The history of Israel’s possession of the land, dwelling there for a few centuries, and their ultimate loss of the land, is the theme of the Old Testament. The whole account is a metaphor. The prophets foretold a future restoration, which is fulfilled by those who come to Christ; in the New Testament, a “better country” is revealed for the saints.

Psalm 125:1 says, “They that trust in the Lord shall be as mount Zion, which cannot be removed, but abideth for ever.” Hebrews 12:22-4 says, “But ye are come unto mount Sion, and unto the city of the living God, the heavenly Jerusalem, and to an innumerable company of angels,  To the general assembly and church of the firstborn, which are written in heaven, and to God the Judge of all, and to the spirits of just men made perfect, And to Jesus the mediator of the new covenant, and to the blood of sprinkling, that speaketh better things than that of Abel.” Mount Zion abides for ever; it represents an eternal inheritance.

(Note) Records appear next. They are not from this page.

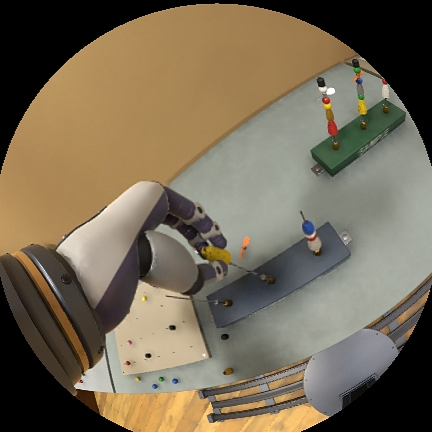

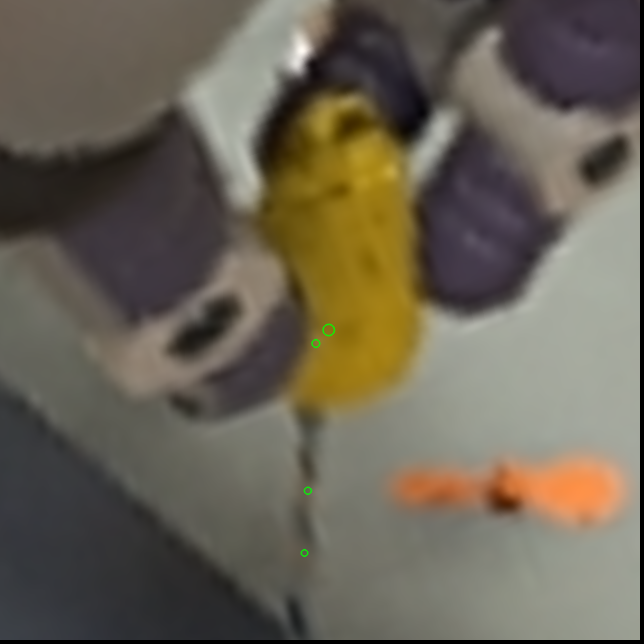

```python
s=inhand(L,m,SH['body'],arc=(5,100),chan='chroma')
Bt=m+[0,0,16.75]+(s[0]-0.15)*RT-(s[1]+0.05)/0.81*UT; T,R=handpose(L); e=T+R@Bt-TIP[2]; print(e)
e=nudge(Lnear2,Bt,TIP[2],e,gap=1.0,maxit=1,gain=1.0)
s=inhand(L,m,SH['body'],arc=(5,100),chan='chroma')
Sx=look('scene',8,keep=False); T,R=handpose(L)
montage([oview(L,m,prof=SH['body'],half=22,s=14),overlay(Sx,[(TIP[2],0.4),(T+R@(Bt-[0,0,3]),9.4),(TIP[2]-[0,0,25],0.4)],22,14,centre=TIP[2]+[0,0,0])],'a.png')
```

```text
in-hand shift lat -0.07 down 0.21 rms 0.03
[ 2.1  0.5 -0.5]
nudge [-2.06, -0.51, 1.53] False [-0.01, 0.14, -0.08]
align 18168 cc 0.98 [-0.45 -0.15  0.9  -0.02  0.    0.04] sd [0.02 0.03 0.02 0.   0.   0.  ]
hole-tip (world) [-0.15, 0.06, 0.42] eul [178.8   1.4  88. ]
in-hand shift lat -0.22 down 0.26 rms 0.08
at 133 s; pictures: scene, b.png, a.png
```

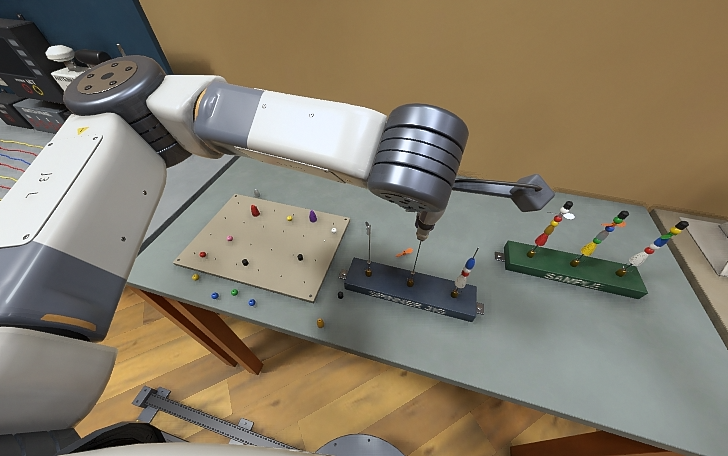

In the dream of Nebuchadnezzar, which Daniel interpreted, a stone cut without hands smote the metallic image representing human kingdoms, and destroyed it. He wrote: “the stone that smote the image became a great mountain, and filled the whole earth.” [Daniel 2:35] Daniel wrote:

Daniel 2:43-45
And whereas thou sawest iron mixed with miry clay, they shall mingle themselves with the seed of men: but they shall not cleave one to another, even as iron is not mixed with clay.
And in the days of these kings shall the God of heaven set up a kingdom, which shall never be destroyed: and the kingdom shall not be left to other people, but it shall break in pieces and consume all these kingdoms, and it shall stand for ever.
Forasmuch as thou sawest that the stone was cut out of the mountain without hands, and that it brake in pieces the iron, the brass, the clay, the silver, and the gold; the great God hath made known to the king what shall come to pass hereafter: and the dream is certain, and the interpretation thereof sure.

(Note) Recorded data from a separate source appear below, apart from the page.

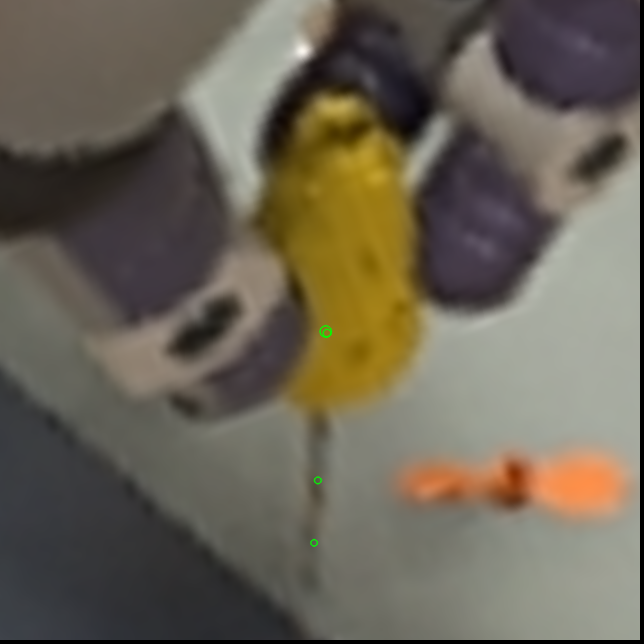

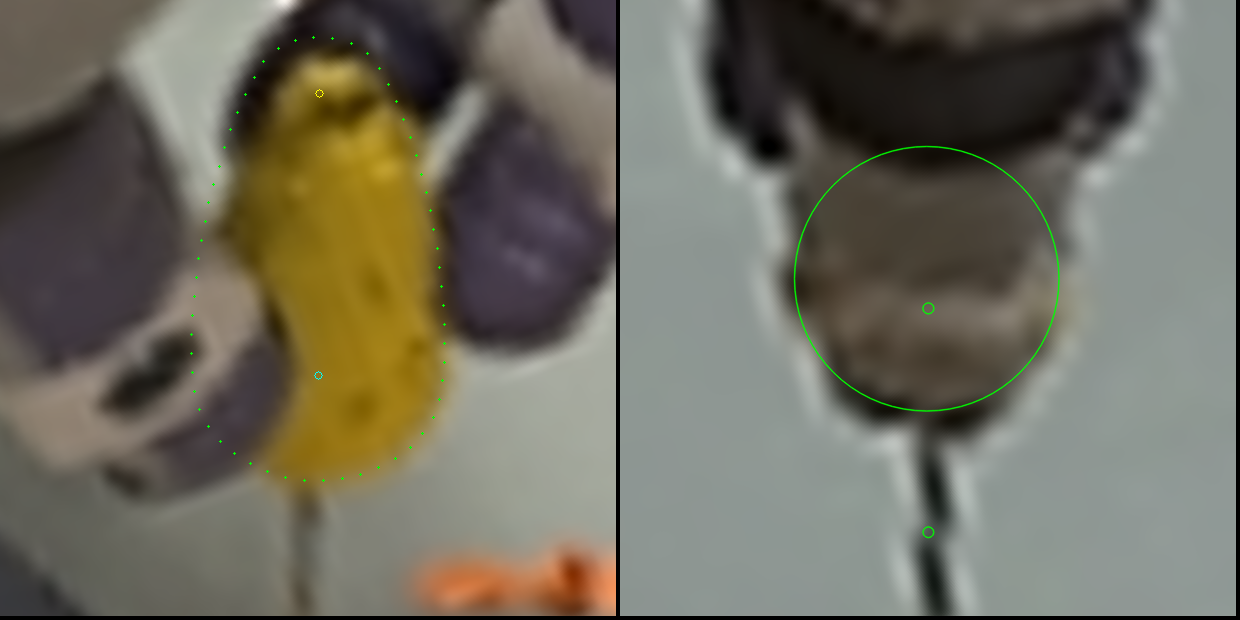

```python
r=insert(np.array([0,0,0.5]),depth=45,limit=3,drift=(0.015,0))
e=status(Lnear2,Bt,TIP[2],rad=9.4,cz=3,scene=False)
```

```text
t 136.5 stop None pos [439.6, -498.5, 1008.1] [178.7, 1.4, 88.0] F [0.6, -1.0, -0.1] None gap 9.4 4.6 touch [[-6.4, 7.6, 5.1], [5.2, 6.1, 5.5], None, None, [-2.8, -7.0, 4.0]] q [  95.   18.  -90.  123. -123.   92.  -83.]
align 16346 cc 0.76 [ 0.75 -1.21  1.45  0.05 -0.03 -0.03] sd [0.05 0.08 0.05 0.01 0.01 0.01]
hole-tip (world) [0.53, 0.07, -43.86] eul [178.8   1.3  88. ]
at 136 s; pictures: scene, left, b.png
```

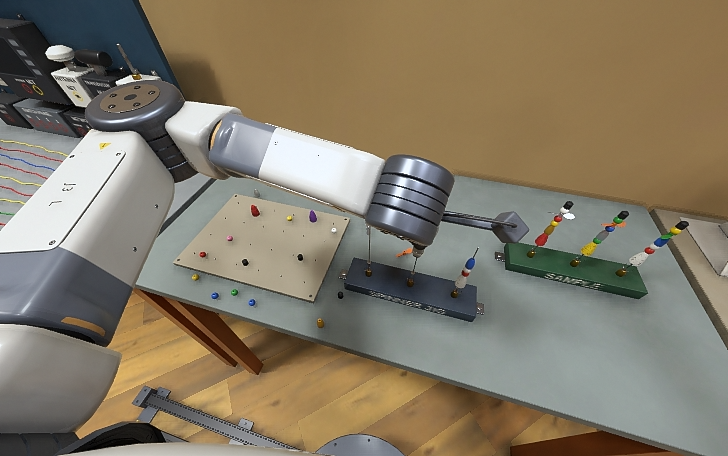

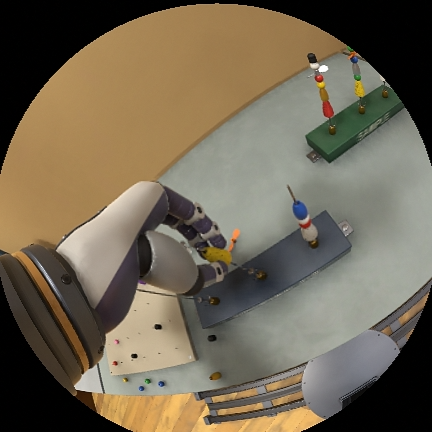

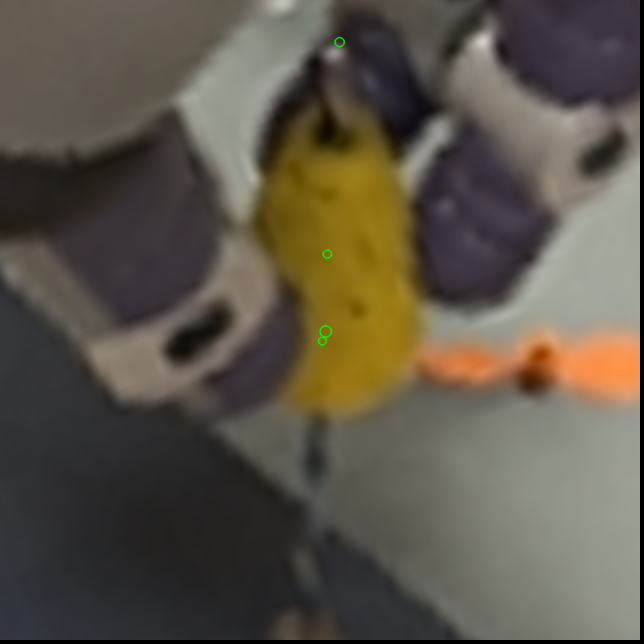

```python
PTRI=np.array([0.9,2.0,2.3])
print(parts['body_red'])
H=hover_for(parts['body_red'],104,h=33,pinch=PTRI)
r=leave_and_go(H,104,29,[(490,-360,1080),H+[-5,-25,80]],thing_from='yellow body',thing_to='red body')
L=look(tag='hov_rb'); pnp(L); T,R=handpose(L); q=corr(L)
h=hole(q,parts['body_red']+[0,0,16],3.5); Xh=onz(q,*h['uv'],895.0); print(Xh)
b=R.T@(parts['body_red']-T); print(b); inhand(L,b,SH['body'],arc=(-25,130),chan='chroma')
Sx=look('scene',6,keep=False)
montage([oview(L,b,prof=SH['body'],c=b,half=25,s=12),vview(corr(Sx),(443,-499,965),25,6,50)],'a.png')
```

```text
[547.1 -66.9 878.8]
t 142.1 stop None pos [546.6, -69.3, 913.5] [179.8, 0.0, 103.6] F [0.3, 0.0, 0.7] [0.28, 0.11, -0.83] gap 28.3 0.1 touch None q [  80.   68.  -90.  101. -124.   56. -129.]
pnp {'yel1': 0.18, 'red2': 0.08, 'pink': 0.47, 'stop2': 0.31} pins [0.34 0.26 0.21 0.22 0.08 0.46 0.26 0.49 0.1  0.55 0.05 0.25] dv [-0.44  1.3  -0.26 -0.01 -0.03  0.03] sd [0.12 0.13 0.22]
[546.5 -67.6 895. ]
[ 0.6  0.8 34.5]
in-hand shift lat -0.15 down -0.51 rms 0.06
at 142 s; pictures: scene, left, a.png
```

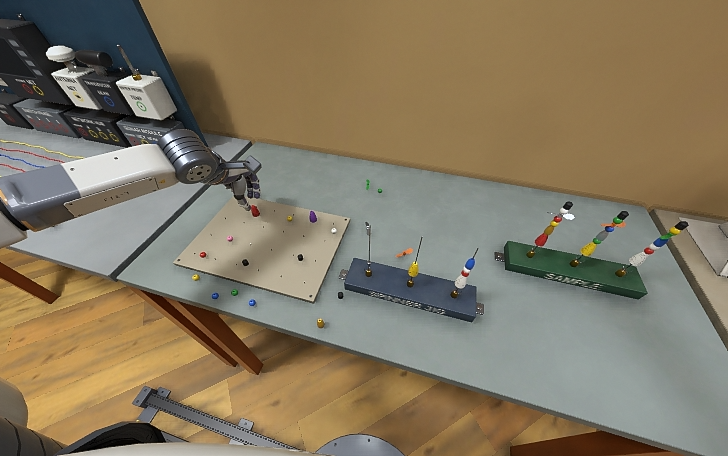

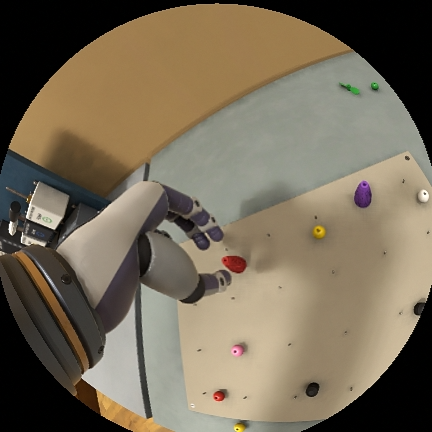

The stone cut without hands represents Jesus, and his kingdom, which consumes all other kingdoms, and remains for ever. Isaiah wrote, “Of the increase of his government and peace there shall be no end, upon the throne of David, and upon his kingdom, to order it, and to establish it with judgment and with justice from henceforth even for ever. The zeal of the LORD of hosts will perform this.” [Isaiah 9:7]

The promised land was a type of the spiritual territory of Christ’s kingdom. Those who are in Christ are “translated” into it. Paul wrote, “Giving thanks unto the Father, which hath made us meet to be partakers of the inheritance of the saints in light: Who hath delivered us from the power of darkness, and hath translated us into the kingdom of his dear Son: In whom we have redemption through his blood, even the forgiveness of sins.” [Colossians 1:12-14]

Deliverance from the power of darkness implies dwelling in the light of the gospel and understanding God’s word. Dwelling in the promised land corresponds to faith in Christ. The scriptures identify God with the land, and the city of Jerusalem, and the temple. Christ is the temple, and he reigns in the heavenly Jerusalem. He is also represented by the land. Because the seed of Abraham will number as the stars, there is a spiritual country connected with the gospel.